В последнее время мистер Кит наскочил, будто корсар, на греческих философов и к вящему своему удовлетворению за пару месяцев выпотрошил Платона, Аристотеля{70} и всех остальных; ныне же он с головой ушёл в психологию, и в разговорах его то и дело мелькали фразы о «функции реальности», о реакциях, рефлексах, приспособляемости и раздражителях. При всей сложности мистера Кита, в натуре его присутствовало нечто столь детское, что он никогда не сознавал ни того, каким наказанием для собеседника он является, ни того, насколько утомительными могут быть его разговоры для человека, вовсе не алчущего, подобно ему, «бескорыстного знания». Речь мистера Кита — оттого, что он вёл одинокую жизнь и слишком много времени тратил на приобретение не приносящих каких-либо выгод познаний — отличалась профессиональным отсутствием юмора. Он знал за собой этот прочёт и предпринимал героические усилия, пытаясь искупить его с помощью, как он её называл, «Фалернской системы»{71}. Всему виной его мать, уверял Кит, болезненной дотошности была женщина. Злейшие враги человека — это его родители, добавлял он.
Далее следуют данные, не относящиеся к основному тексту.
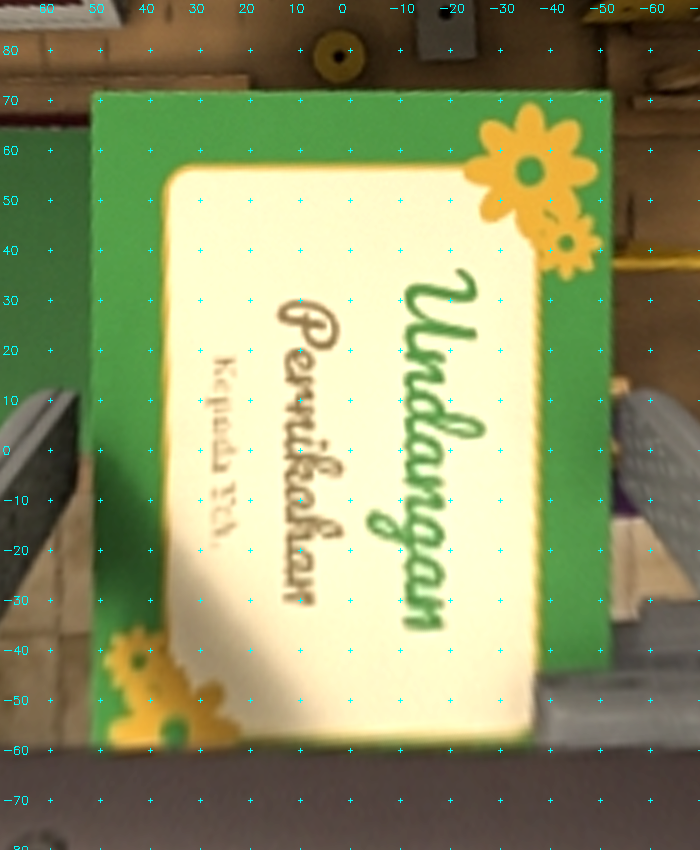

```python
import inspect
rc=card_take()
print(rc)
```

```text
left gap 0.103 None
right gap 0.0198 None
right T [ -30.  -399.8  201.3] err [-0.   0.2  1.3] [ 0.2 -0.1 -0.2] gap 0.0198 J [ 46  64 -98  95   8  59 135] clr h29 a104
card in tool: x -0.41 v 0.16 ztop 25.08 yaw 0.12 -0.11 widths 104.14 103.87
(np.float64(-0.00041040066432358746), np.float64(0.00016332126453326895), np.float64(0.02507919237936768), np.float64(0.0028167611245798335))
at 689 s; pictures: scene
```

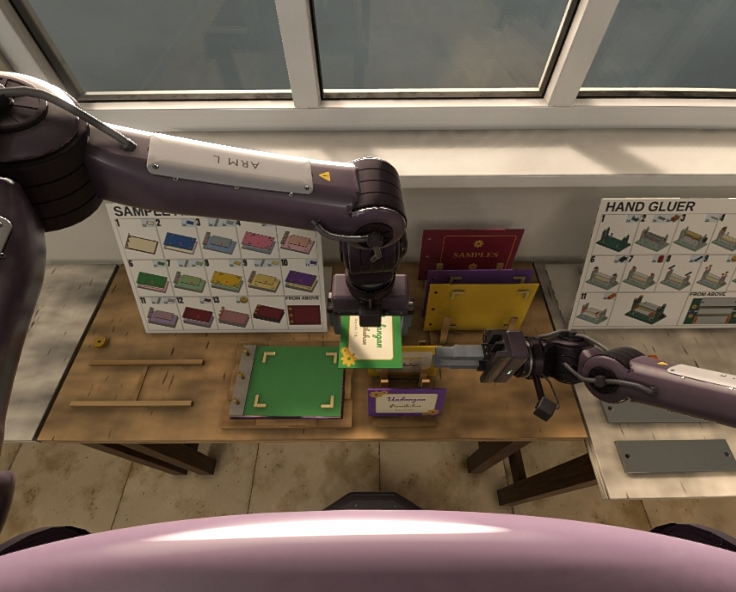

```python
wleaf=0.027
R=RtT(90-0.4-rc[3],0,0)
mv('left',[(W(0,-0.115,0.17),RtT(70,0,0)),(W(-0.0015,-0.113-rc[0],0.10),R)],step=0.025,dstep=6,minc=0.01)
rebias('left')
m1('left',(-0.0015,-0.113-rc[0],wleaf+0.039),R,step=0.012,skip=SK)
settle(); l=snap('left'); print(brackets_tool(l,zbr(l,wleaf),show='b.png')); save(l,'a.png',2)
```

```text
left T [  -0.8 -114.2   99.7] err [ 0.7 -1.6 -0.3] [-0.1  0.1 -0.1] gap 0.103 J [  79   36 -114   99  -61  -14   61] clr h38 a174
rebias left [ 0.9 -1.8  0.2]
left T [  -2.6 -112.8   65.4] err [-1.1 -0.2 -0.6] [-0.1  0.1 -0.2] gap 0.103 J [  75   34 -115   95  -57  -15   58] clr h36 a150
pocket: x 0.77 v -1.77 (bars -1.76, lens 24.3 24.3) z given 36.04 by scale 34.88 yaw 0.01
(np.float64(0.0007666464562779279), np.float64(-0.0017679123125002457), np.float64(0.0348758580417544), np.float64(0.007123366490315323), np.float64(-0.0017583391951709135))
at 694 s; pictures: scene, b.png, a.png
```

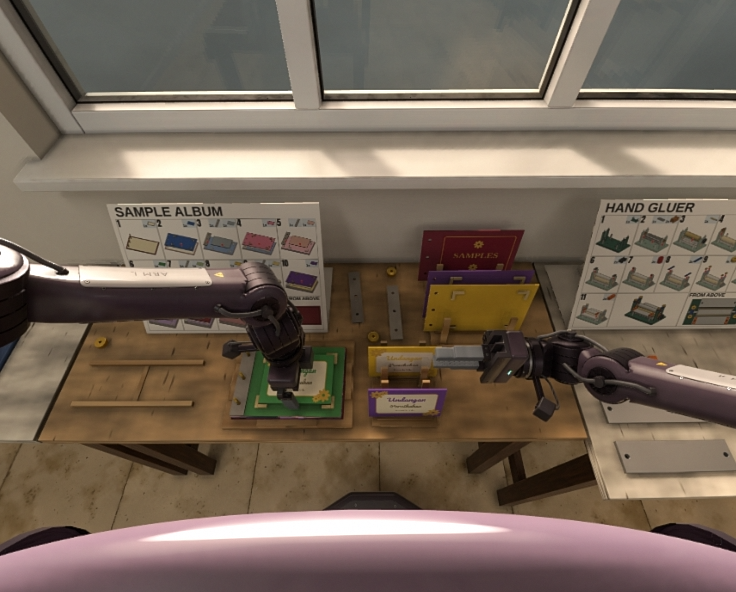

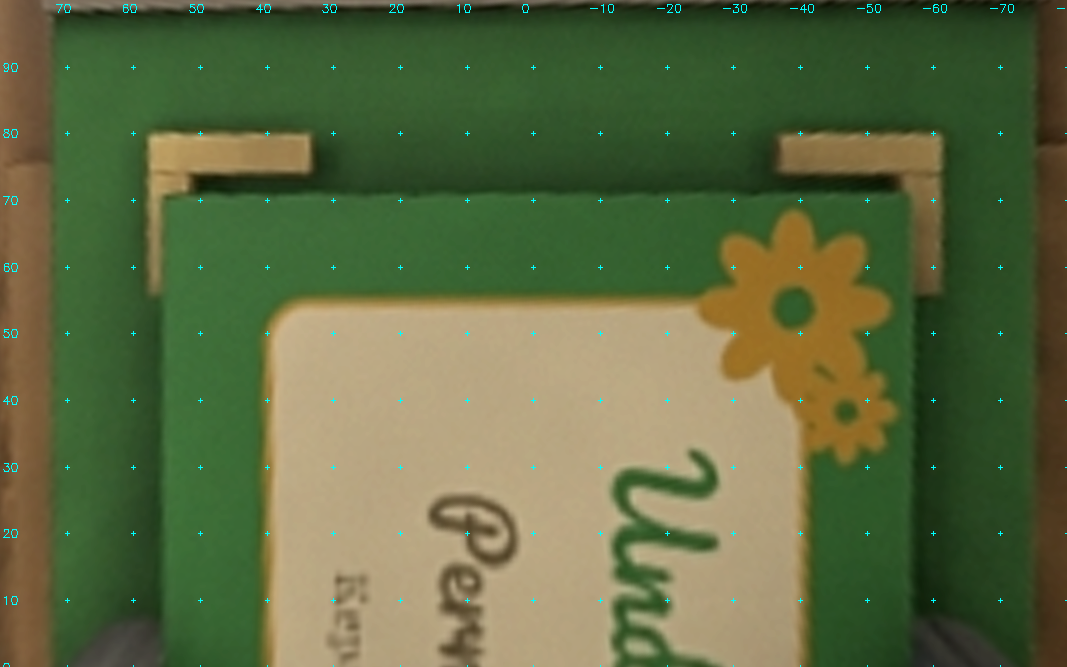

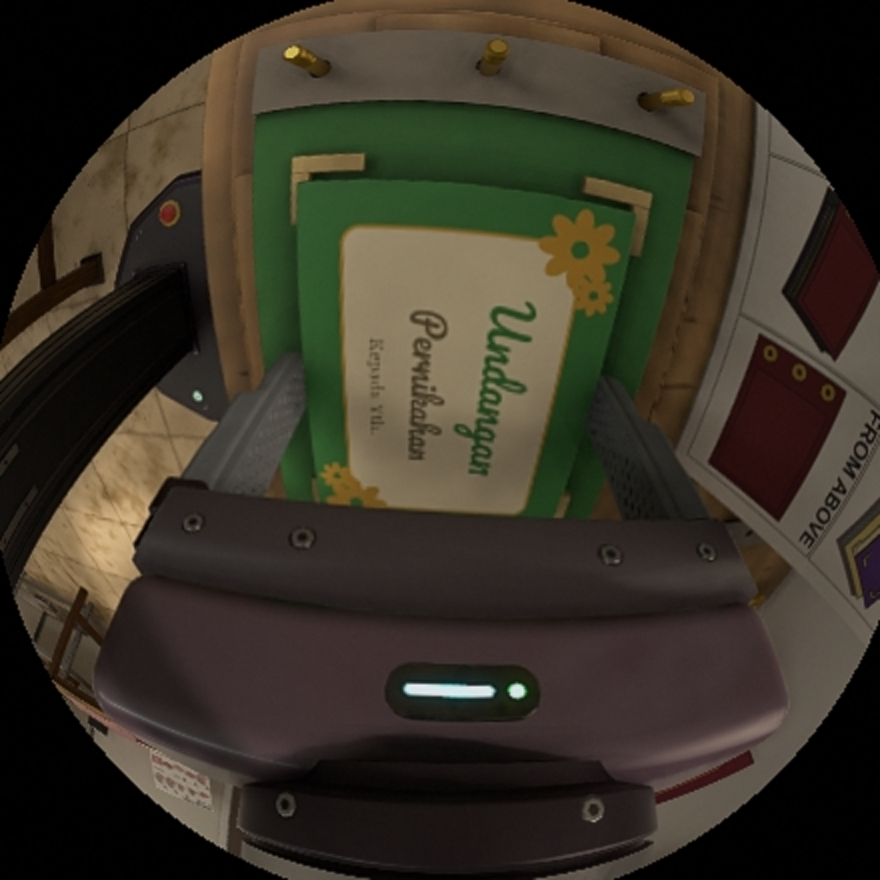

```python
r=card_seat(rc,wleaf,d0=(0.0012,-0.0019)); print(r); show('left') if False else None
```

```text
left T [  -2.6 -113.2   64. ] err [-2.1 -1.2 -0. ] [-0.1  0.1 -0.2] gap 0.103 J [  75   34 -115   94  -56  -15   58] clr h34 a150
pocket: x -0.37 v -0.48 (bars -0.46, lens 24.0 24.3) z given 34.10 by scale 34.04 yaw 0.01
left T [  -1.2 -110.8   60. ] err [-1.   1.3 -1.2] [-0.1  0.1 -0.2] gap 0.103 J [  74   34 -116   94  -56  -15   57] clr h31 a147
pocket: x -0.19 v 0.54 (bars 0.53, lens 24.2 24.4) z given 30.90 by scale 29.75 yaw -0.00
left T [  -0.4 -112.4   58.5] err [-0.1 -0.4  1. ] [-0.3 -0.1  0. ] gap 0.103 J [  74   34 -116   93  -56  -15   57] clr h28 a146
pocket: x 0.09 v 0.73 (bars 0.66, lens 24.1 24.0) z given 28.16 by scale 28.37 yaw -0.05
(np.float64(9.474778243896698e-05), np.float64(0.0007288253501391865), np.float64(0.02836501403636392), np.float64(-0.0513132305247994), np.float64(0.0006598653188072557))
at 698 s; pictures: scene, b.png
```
Насколько то было известно, мистер Кит до сей поры не написал ни единой книги, ни даже брошюры или письма в газету. Впрочем, он состоял в оживлённой переписке с людьми, проживавшими в разных концах света, и наиболее мудрые из тех, кого он одаривал своими посланиями, сохраняли их в качестве литературных курьёзов — сохраняли под надёжным запором, вследствие редкостной способности их сочинителя обсуждать наисквернейшие темы, не покидая рамок приличного и даже достойного восхищения английского языка. Мистер Кит, оставаясь в беседе чистым, как свежевыпавший снег, на письме проституировал родной язык, используя его непотребнейшим образом. Самые давние из друзей называли его непристойным стариком. Когда же кто-либо корил его за этот изъян, — к примеру, мистер Эймз, которого то, что он именовал praetextata verba,[20] приводило в содрогание, — мистер Кит туманно отвечал, что в состоянии оплатить свои скромные прихоти, подразумевая (предположительно), что о человеке богатом не следует судить, исходя из общепринятых норм приличия. Такие высказывания лишь пуще разжигали мистера Эймза, считавшего, что обладание богатством влечёт за собой не только привилегии, но и обязанности, и что богатый человек обязан подавать пример чистоты в словах и поступках и т. д., и т. д., и т. п.